6 – Face a essa convocatória de greve a Ré comunicou aos trabalhadores de limpeza que prestavam serviço por sua conta no Hospital do Barreiro que aquelas greves eram ilegais e que, como tal, se reservava o direito de instaurar procedimentos disciplinares aos trabalhadores que aderissem às mesas.
7 – Procedimentos disciplinares que veio a instaurar contra os trabalhadores de limpeza a seguir indicados, todos eles associados do Autor:
(…)

8 – Naqueles procedimentos disciplinares as notas de culpa são todas iguais, com o teor constante do documento de fls. 23 a 25 que se dá aqui por reproduzido.
9 – Como consequência dos processos disciplinares instaurados a Ré aplicou a cada um a sanção disciplinar de suspensão por três dias com perda de vencimento.
10 – Perda de vencimento que se traduziu num desconto na retribuição do mês de Dezembro de 2002 de cada um deles no montante de 25,14 €.
11 – Quando a Ré iniciou a prestação de serviços de limpeza no Hospital do Barreiro com ela se mantiveram os contratos de trabalho que vigoravam anteriormente na empresa que ali prestava a mesma actividade.

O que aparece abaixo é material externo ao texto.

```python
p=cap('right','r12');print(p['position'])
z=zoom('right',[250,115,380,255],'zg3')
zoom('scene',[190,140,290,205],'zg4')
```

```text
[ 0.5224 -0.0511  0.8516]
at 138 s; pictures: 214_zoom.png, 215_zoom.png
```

12 – E designadamente tal sucedeu com os associados no Autor acima identificados.
13 – Em 3 de Agosto de 1990 o Autor celebrou com a Climpe, empresa que então tinha a seu cargo a execução de serviços de limpeza no Hospital do Barreiro o acordo junto como doc. 8 de fls. 28 a 35 que aqui se dá por reproduzido, no âmbito do qual aquela empresa se obrigou a pagar o subsídio de alimentação naquele local de trabalho pelos valores aplicáveis à função pública, sendo actualizados na medida em que o fossem os subsídios de alimentação que vigorassem na função pública.

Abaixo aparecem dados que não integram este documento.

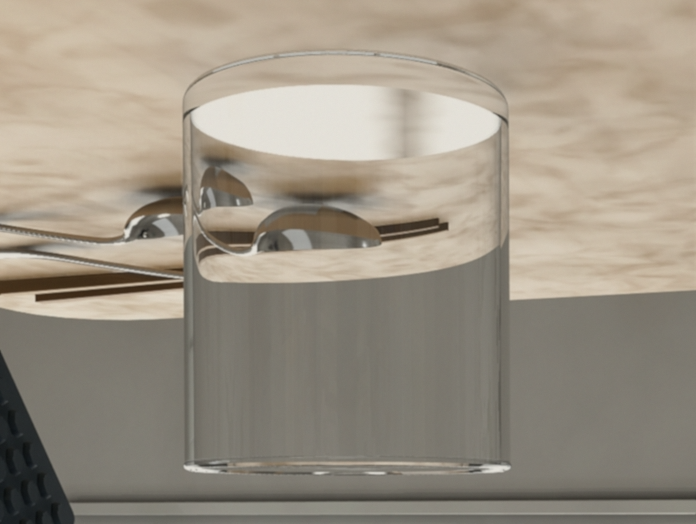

14 – As empresas prestadoras de serviços de limpeza a quem foi adjudicada a prestação de serviços no Hospital do Barreiro e que antecederam a Ré pagaram o subsídio de alimentação aos trabalhadores acima identificados.

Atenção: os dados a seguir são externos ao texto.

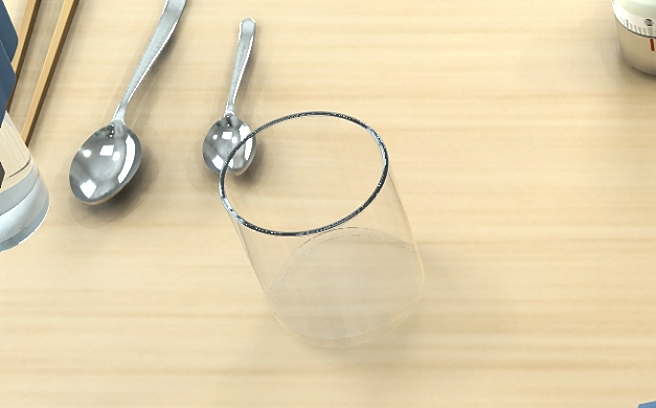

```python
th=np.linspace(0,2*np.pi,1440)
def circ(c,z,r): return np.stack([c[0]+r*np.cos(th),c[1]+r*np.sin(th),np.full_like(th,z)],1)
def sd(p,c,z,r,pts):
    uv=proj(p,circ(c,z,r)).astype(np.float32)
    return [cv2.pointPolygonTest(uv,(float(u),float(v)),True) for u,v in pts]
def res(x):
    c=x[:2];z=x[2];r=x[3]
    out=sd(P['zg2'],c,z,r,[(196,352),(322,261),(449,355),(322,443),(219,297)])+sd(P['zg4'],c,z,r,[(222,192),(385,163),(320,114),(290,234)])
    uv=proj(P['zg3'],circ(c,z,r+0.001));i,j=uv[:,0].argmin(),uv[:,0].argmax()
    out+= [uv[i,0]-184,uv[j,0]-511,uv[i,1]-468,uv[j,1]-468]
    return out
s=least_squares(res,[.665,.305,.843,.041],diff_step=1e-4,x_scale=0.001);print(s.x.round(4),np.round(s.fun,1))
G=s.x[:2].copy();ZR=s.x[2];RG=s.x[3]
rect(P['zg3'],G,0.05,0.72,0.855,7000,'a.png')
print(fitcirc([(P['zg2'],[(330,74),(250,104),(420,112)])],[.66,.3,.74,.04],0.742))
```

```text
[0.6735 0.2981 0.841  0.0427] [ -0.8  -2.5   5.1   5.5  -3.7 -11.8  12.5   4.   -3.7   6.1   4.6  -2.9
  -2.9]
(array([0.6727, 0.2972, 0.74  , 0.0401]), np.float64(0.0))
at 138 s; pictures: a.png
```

15 – A Ré recusou-se pagar o subsídio de alimentação nos termos do referido documento 8 de fls. 28 a 35, tendo pago o montante de 3,39 € desde o início da execução da prestação de serviços de limpeza no Hospital do Barreiro e até ao seu termo no dia 30 de Abril de 2004.
16 – Como consequência das ausências dos associados do Autor as tarefas que lhes estavam cometidas não foram desempenhadas.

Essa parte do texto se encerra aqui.